I confess I was not expecting this line of thought today, but here it is. Faith without works is dead. Hearing without acting on what is heard is futile. But, it’s not just a waste of your time. It’s a waste of somebody else’s opportunity to have heard and been moved. An idler in the pew might well result in any number of people unreached. Had you not been warming the seat, had another been there who heard the call of God and responded, how many would that one have proclaimed the Gospel to, and how many would those have reached in turn? What would have been the result if Timothy had not been moved by what he heard from Paul? What, if Iranaeus had never acted upon what John was preaching? Where would we be?
We know where we would be. We can see it all around us. It is there in the statistics of church life. Twenty percent of the church population actually takes up the work of the church. But, we might do well to ask ourselves how this comes to be normal. Is it the fault of the 80% who sit, or is it that we accept this situation and do nothing about it? I’m not sure where the answer lies on this, but that admonition of Paul’s sure hits the target for me. “If anyone will not work, neither let him eat.” Is this not effectively how God dealt with Israel in her periods of apostasy? Is this not the general reaction to the lazy that we find commended to us over and over by God?
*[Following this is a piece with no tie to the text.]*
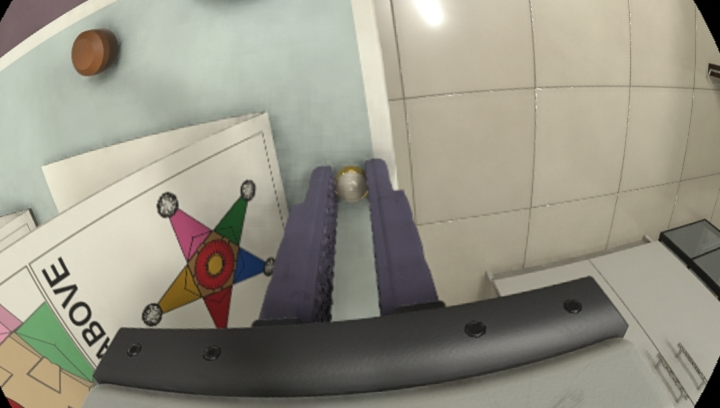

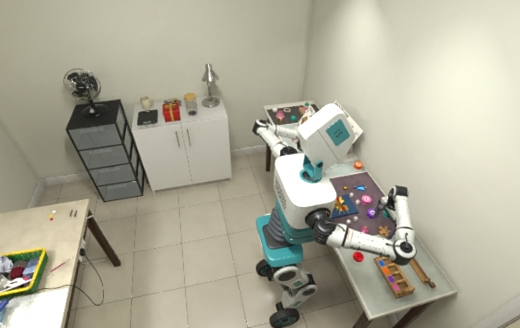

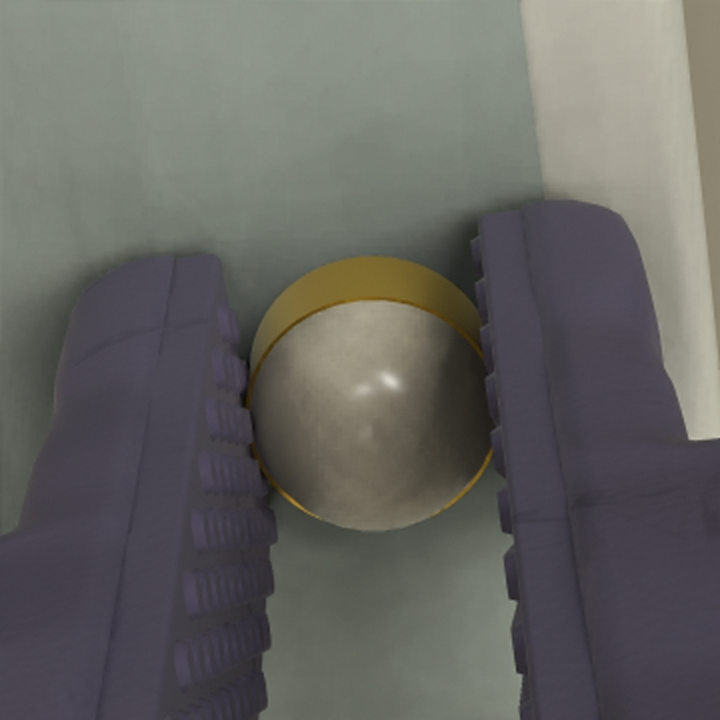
Consider the ant, you sluggard, and be wise (Pr 6:6), will you never wake up (Pr 6:9)? The soul of the sluggard craves, but gets nothing (Pr 13:4), where the diligent soul is made fat. That lazybones buries his hand in the dish, but won’t even work so much as to bring the food to his own mouth (Pr 19:24). He can’t be bothered to plow in the fall, so he begs during the harvest and even then comes out with nothing (Pr 20:4). His fields are choked with weeds (Pr 24:30). That last ought to put us in mind of the parable of the sower (Mk 4:3-9). The Word fell on the soil, but the weeds choked it out and there was no yield, no crop. Such is the idler, the sluggard in the pew.
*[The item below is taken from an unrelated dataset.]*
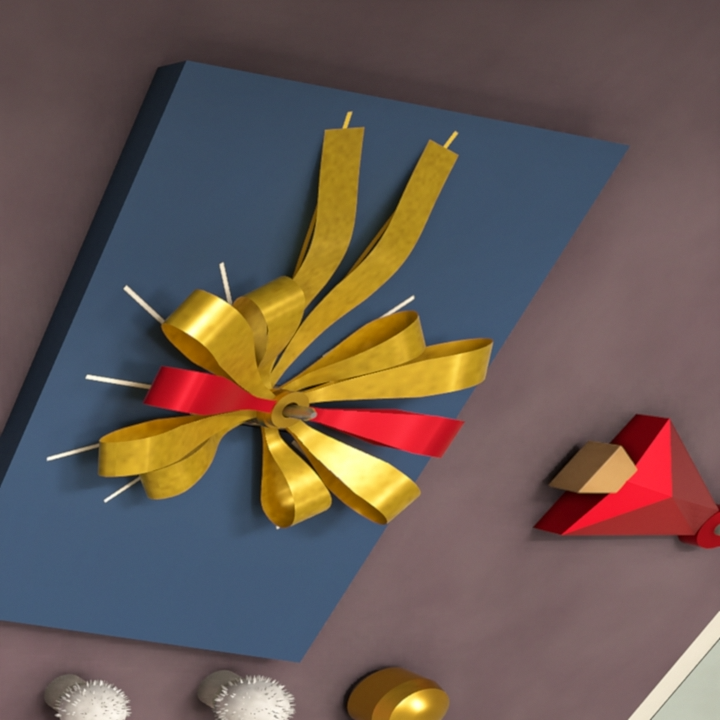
If I can attempt to turn this back towards the paradox of faith, I could say that I quite often, in many ways, feel very much like that sluggard in the pew, even as I find myself nearly overwhelmed by the activities of church life. Elder, teacher, worshiper, parishioner, committee member; oh, yes, very much involved. But, the question arises as to what all this activity is actually producing. What is it producing in me? What is it producing, more importantly, through me? What harvest is God reaping from what I do? Anything?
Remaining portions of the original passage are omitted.